Société

La martiniquaise Aimée Gestelle, reconnue « chahida » (martyre) en Algérie ?

 Qui se souvient de la Martiniquaise Aimée Gestelle, infirmière de l’Armée de Libération Nationale, tombée au champ d’honneur à Tafoughalt dans l’actuelle commune d’Aït Yahia Moussa ? d’après un article d’Amar Ouramdane dans la dépêche de Kabylie.

63 ans après, personne ne pourra nier les grands sacrifices consentis par tous ces étrangers et ces étrangères, d’origines différentes, qui épousèrent la cause du peuple algérien, dès le déclenchement de la guerre.

C’est le frère de l’époux de cette héroïne, dont le mari, Ahmed Améziane Lounnas, était tombé arme à la main dans le même village la même année, qui revient sur le cas de cette combattante de première heure.

Ahmed Améziane Lounnas est né le 26 novembre 1938 à Draâ El-Mizan, il part en France à l’age de 17 ans où il est hébergé par son frère Ahcène, qui deviendra, plus tard, officier de l’ALN. Il est employé dans une blanchisserie à Malakoff. On lui confie  de nombreuses missions, dont la distribution de tracts et la collecte de fonds… Tombé malade, il est envoyé dans une maison de repos, dans les Landes. Il rentre au pays en compagnie de son épouse, une Martiniquaise, Aimée Gestelle, infirmière de profession.

Dès son arrivée à Draâ El-Mizan, ils e charge du ravitaillement, des médicaments… Il  tape des documents que lui donnent les membres de l’ALN dans le restaurant de son père à la Rue d’Isly, aujourd’hui, rue Aïssat Idir. En 1958, il rejoint l’ALN à Sanana, son village natal, sous les ordres de Hocine Hikem. Il tombe au champ d’honneur à Tafoughalt en 1959.

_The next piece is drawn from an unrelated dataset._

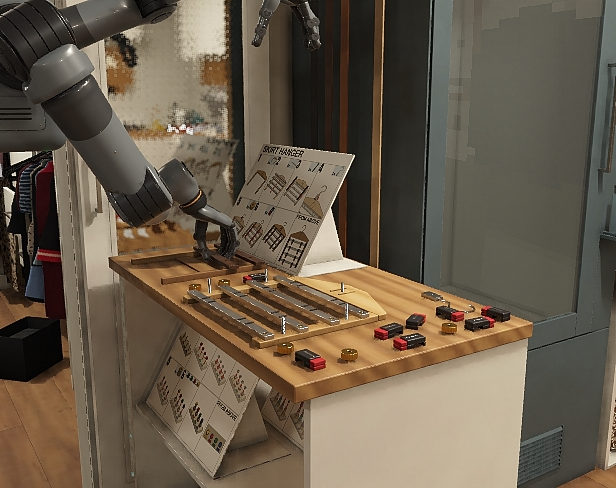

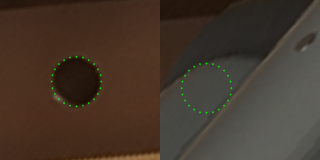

Son épouse ne veut pas rester cloîtrée dans la maison de ses beaux-parents. Prête à se sacrifier pour le pays, tout comme son mari, elle décide de rejoindre son époux au maquis. Elle sera tuée par l’aviation coloniale à Tafoughalt en 1959, lors de l’opération Jumelles

«J’avais à peu près sept ans. Je gardais toujours son image. C’étaient ma mère et ma sœur qui lui mirent un haïk et l’accompagnèrent jusqu’au maquis. Elle se chargea, alors, de soigner les blessés de l’ALN. On m’a raconté, par la suite, qu’elle avait même soigné le capitaine Si Moh Nachid (Oudni Aomar)», témoigne M. Mohamed Lounnas, dit Mokrane Lahchaichi.

«Par devoir de mémoire, je lance un appel à tous ceux qui l’ont connue ou côtoyée de m’appeler au numéro de téléphone 0772 12 77 14. Eu égard à son sacrifice pour la patrie, nous aimerions qu’elle soit reconnue en tant que chahida».